Listed media group Multichoice has reported a boost in earnings for the year ended March 2021, growing profit to over R10 billion and adding 500,000 subscribers in South Africa.
The group published its full year results on Thursday (10 June), showing a 4% increase in revenue to R53.34 billion from R51.4 billion previously. Operating profits rose by 27% to R10.46 billion, and free cash flow was pegged at R10.29 billion, up 10% year on year.
Headline earnings per share climbed from 128 cents to 496 cents for the year. A dividend of 565 cents per share was declared.
- Revenue up 4% to R53.338 billion (2020: R51.387 billion)
- Operating profit up 27% to R10.458 billion (2020: R8.267 billion)
- Profit before tax up 68% to R8.904 billion (2020: R5.314 billion)
- Profit for the year up 118% to R4.077 billion (2020: R1.87 billion)
Mulitchoice added 1.363 million new 90-day-active subscribers over the year, taking its total to 20.86 million in 2021. Of these new additions, 515,000 were in South Africa, and 848,000 were under Rest of Africa.
Blended average revenue per user (ARPU) was R185, with South African ARPU at R277 vs R115 for the Rest of Africa.
The group said that its growth in subscribers and revenue can be attributed to heightened consumer demand for video entertainment services and continued penetration of the mass market.
While the company did benefit from increased demand due to the Covid-19 pandemic, its operations were still negatively affected – particularly the impact of lockdown on production, advertising, and the wider economic strain on commercial subscribers.
“The impact of Covid-19 and the associated lockdowns saw consumers prioritise video services, but a lack of live sport, combined with the inability of commercial subscribers to trade, negatively impacted revenue generation, especially early in the financial year,” it said.
“Both advertising and commercial subscription revenues were significantly impacted by Covid-19. Advertising revenues were down 34% YoY (R600 million) at the interim stage, but with less lockdown intensity in the second half and the return of live sport, it recovered well, ending 11% down YoY at R2.8 billion.
“Similarly, commercial subscription revenues started to recover in the latter part of the financial year. At the interim stage it was down 46% but finished the year 35% lower than the prior year. The hospitality industry remains intermittent in its recovery due to lockdowns and is expected to take some time to normalise,” it said.
Revenue in South Africa was relatively flat, growing at a mere 1% to R34.3 billion.
Revenue growth was supported by healthy subscriber growth in the middle and mass market, and the uplift from annual price increases – but this was negated by a lower average Premium subscriber base, it said.

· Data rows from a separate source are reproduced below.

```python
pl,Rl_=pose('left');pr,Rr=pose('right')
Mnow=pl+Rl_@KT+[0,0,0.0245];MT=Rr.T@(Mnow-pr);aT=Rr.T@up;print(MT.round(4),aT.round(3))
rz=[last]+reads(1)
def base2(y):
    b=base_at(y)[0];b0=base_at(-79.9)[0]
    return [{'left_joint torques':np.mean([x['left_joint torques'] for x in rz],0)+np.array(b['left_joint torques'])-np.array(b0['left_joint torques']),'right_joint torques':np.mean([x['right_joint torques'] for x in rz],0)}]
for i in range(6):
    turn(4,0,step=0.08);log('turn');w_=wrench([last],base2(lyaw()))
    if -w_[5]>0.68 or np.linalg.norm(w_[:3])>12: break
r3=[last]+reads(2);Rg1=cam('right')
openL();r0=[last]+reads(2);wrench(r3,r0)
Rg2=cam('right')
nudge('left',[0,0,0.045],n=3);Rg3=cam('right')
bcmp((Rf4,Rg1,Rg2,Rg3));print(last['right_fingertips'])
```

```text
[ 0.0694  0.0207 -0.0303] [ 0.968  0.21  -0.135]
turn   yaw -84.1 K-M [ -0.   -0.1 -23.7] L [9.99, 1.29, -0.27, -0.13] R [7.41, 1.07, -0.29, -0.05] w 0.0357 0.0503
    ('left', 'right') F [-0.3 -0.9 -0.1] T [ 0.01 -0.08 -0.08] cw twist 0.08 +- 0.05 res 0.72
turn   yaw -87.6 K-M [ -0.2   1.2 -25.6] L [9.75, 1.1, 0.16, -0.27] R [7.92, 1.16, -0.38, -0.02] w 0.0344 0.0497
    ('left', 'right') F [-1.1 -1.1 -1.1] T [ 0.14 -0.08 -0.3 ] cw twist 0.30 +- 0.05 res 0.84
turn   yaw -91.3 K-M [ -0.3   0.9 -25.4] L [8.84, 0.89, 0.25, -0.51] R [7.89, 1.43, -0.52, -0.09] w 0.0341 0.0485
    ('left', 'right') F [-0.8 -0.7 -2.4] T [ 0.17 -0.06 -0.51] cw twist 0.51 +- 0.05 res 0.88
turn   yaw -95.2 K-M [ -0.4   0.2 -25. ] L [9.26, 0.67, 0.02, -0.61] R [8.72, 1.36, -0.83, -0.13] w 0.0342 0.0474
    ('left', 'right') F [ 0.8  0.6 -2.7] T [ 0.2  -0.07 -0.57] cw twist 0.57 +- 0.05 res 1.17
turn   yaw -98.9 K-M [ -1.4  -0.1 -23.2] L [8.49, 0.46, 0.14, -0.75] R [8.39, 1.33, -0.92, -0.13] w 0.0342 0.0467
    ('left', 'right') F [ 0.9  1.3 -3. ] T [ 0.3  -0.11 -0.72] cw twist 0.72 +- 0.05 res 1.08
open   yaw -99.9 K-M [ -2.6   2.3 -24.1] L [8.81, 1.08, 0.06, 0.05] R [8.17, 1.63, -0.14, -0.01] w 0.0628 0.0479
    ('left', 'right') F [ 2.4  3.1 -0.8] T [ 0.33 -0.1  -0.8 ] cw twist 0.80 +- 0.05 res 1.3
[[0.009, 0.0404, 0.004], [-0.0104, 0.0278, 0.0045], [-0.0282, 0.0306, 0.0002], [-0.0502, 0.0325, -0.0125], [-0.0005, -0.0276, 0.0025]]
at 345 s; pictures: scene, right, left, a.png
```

Lower Premium subscriber numbers are mainly attributed to the lack of live sport for part of the financial year, Multichoice said.

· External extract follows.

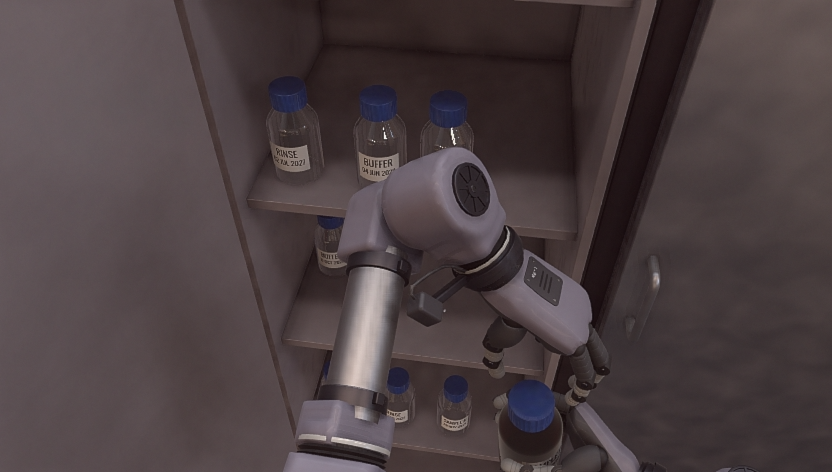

Premium subscribers declined by 8% over the year, dropping to 1.4 million 90-day-actrive subscribers, down from 1.5 million in 2020.
Multichoice South Africa data
While sports proved to be a big negative for Premium subscribers, uncertainty around sport events helped in other aspects, such as containing costs related to sports rights which had to be renegotiated.

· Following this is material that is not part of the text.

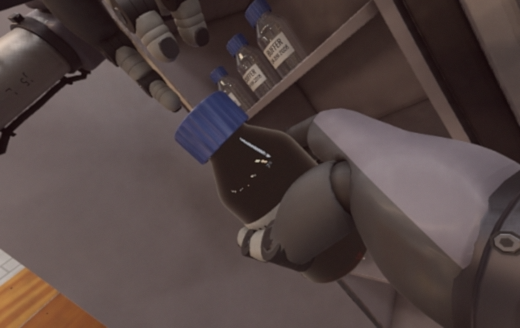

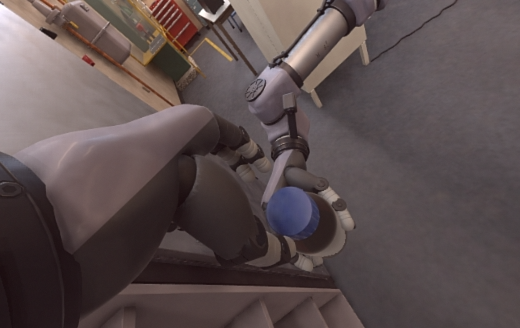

“An ongoing focus on cost reduction allowed for a further R1.5 billion in costs being eliminated from the base during the year,” Multichoice said. “Overall costs decreased 1% YoY (-3% organic) and resulted in the group accelerating operating leverage from 5% in the prior year to 7% in FY21.
“Major contributors to these savings were renegotiated sports rights, lower decoder unit costs, sourcing and procurement savings, and the benefits of ongoing digital adoption throughout the organisation.”
Connected Video users on the DStv app and Showmax continue to grow as online consumption increases, it said, adding that local content is proving to be a key differentiator on Showmax, with local content viewership up significantly this year, and four of the top five titles on Showmax being local productions.
Looking ahead, the group said that, subject to a stable regulatory environment and the unknown impact of the Covid-19 pandemic, it will continue scaling its video entertainment services, focusing on both traditional linear broadcasting, as well as streaming services.